Personel Kelompok Kriminal Bersenjata (KKB) yang beroperasi di Papua.

Personel Kelompok Kriminal Bersenjata (KKB) yang beroperasi di Papua.

Foto: Istimewa
Densus 88 akan membantu tugas Satgas Nemangkawi mengejar KKB di Papua.

REPUBLIKA.CO.ID, JAKARTA -- Kabag Penum Divisi Humas Polri Kombes Ahmad Ramadhan menyampaikan saat ini Detasemen Khusus (Densus) 88 Antiteror Polri masih menunggu instruksi Kapolri Jenderal Pol Listyo Sigit Prabowo untuk ikut memberangus Kelompok Kriminal Bersenjata (KKB) Papua. Nantinya, Densus 88 Antiteror Polri membantu tugas dari Satuan Tugas (Satgas) Nemangkawi mengejar KKB Papua.

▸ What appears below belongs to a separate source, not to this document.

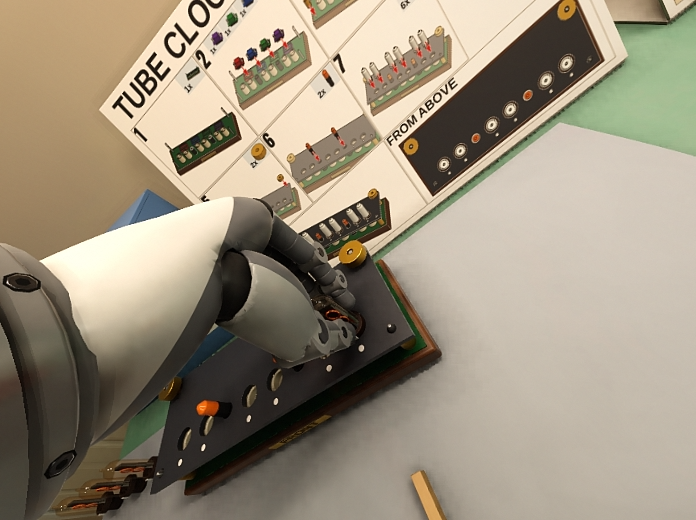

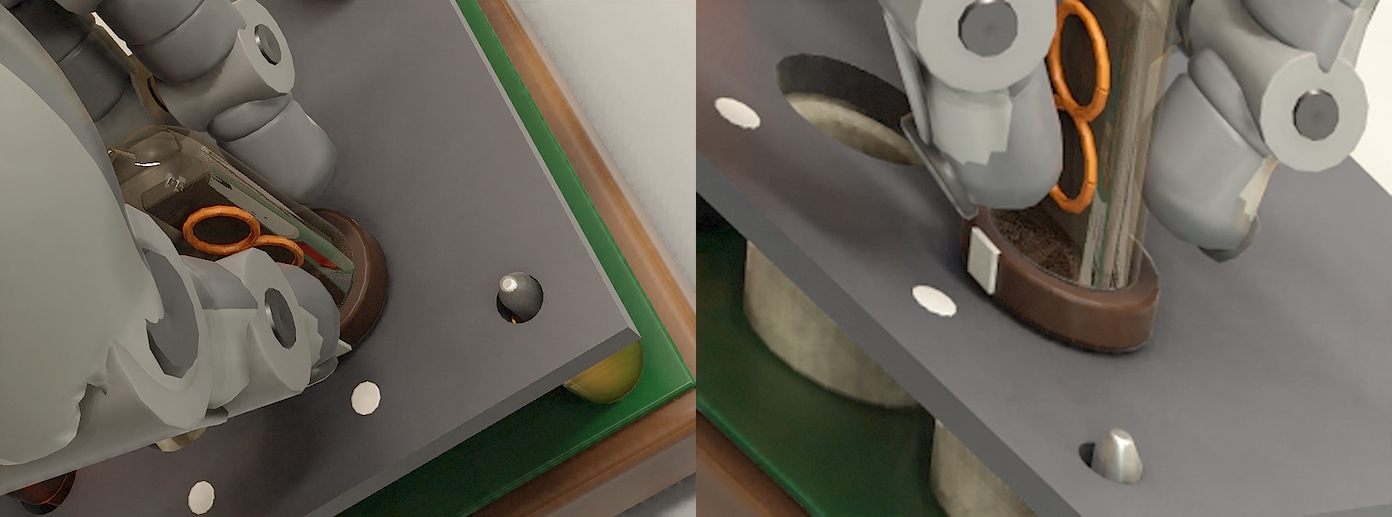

"Saat ini, masih menunggu perintah dari Kapolri. Jadi ketika nanti ada perintah maka Densus 88 Antiteror Polri akan dimasukkan ke dalam Satgas operasi Nemangkawi," ungkap Ramadhan dalam konferensi pers di Mabes Polri, Jakarta Selatan, Jumat (30/4)

Baca Juga

Menurut Ramadhan, keputusan pemerintah menetapkan KKB Papua sebagai kelompok terorisme secara tidak langsung penanganan operasinya turut melibatkan Densus 88. Karena memang, lanjutnya, tugas Densus 88 Antiteror Polri itu untuk menumpas aktivitas terorisme. Densus 88 Antiteror Polri juga diciptakan sebagai Satsus kontra terorisme.

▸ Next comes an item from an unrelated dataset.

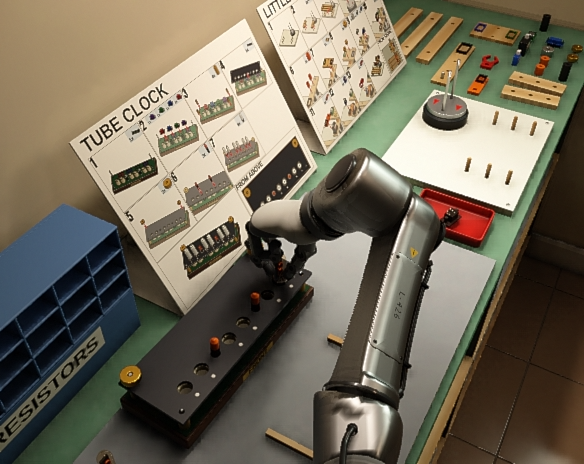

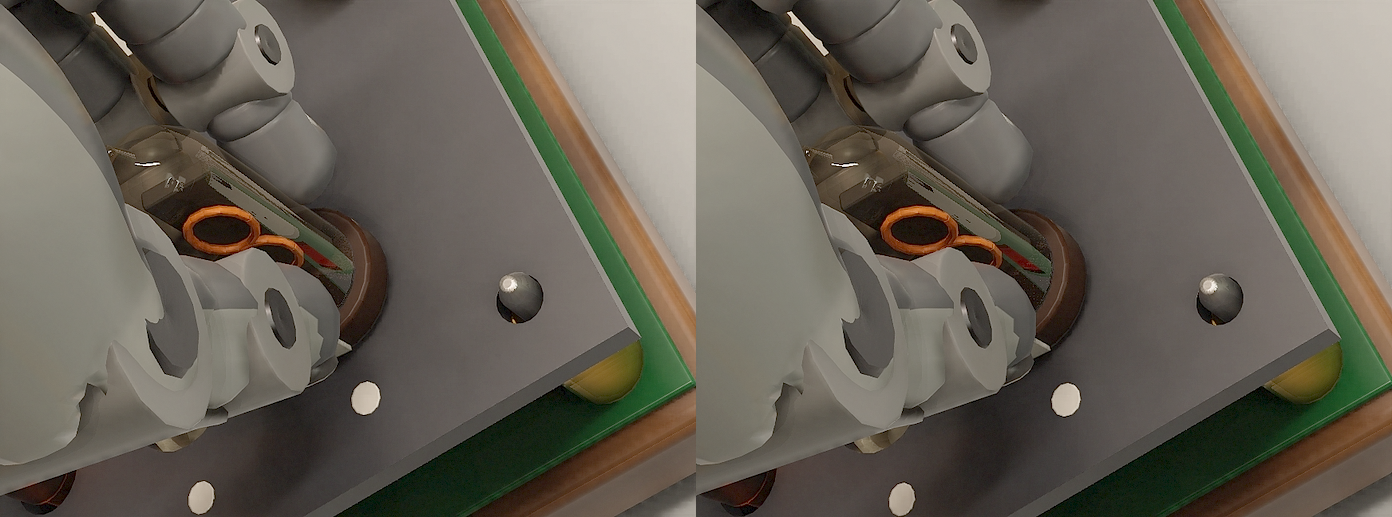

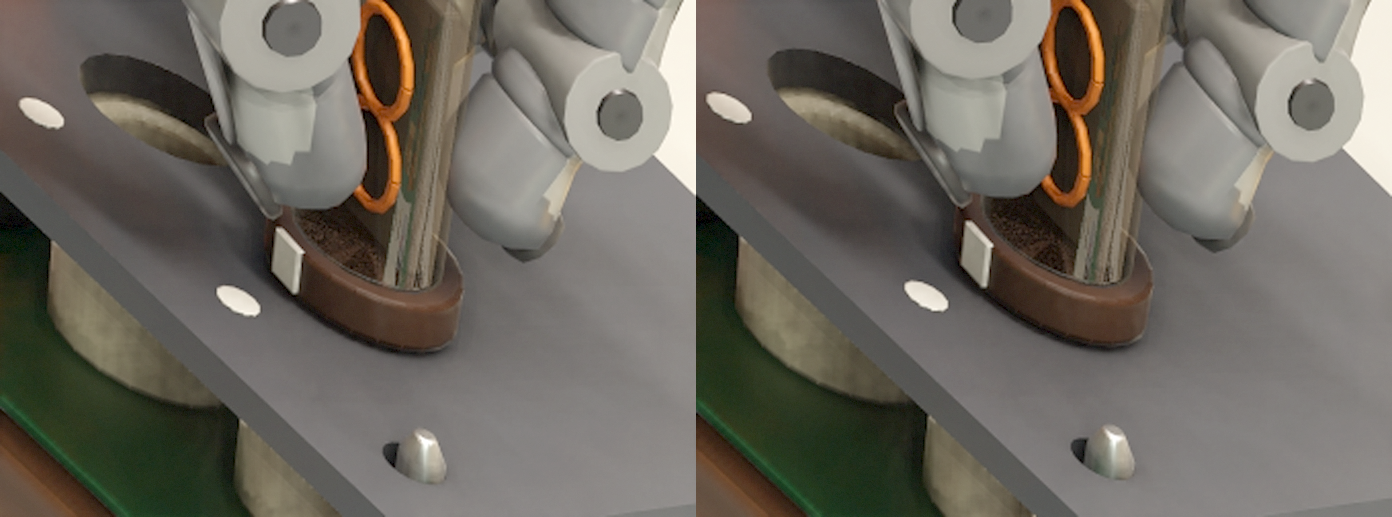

"Densus 88 akan siap membantu satuan tugas operasi Nemangkawi yang saat ini sudah bertugas di dalam rangka memburu KKB di Papua," terang Ramadhan.

Sebelumnya, Pemerintah telah menetapkan KKB Papua dan organisasi yang berafiliasi di Papua sebagai daftar terduga teroris dan organisasi teroris atau daftar terduga teroris dan organisasi teroris (DTTOT). Keputusan tersebut diambil setelah mendengar pernyataan dari Ketua Majelis Permusyawaratan Rakyat (MPR), Badan Intelijen Negara (BIN), pimpinan Polri-TNI dan tokoh-tokoh Papua.

"Pemerintah menganggap bahwa organisasi dan orang-orang di Papua yang melakukan kekerasan masif dikategorikan sebagai teroris," ujar Mahfud MD dalam konferensi pers di kantornya, Jakarta Pusat, Kamis (29/4).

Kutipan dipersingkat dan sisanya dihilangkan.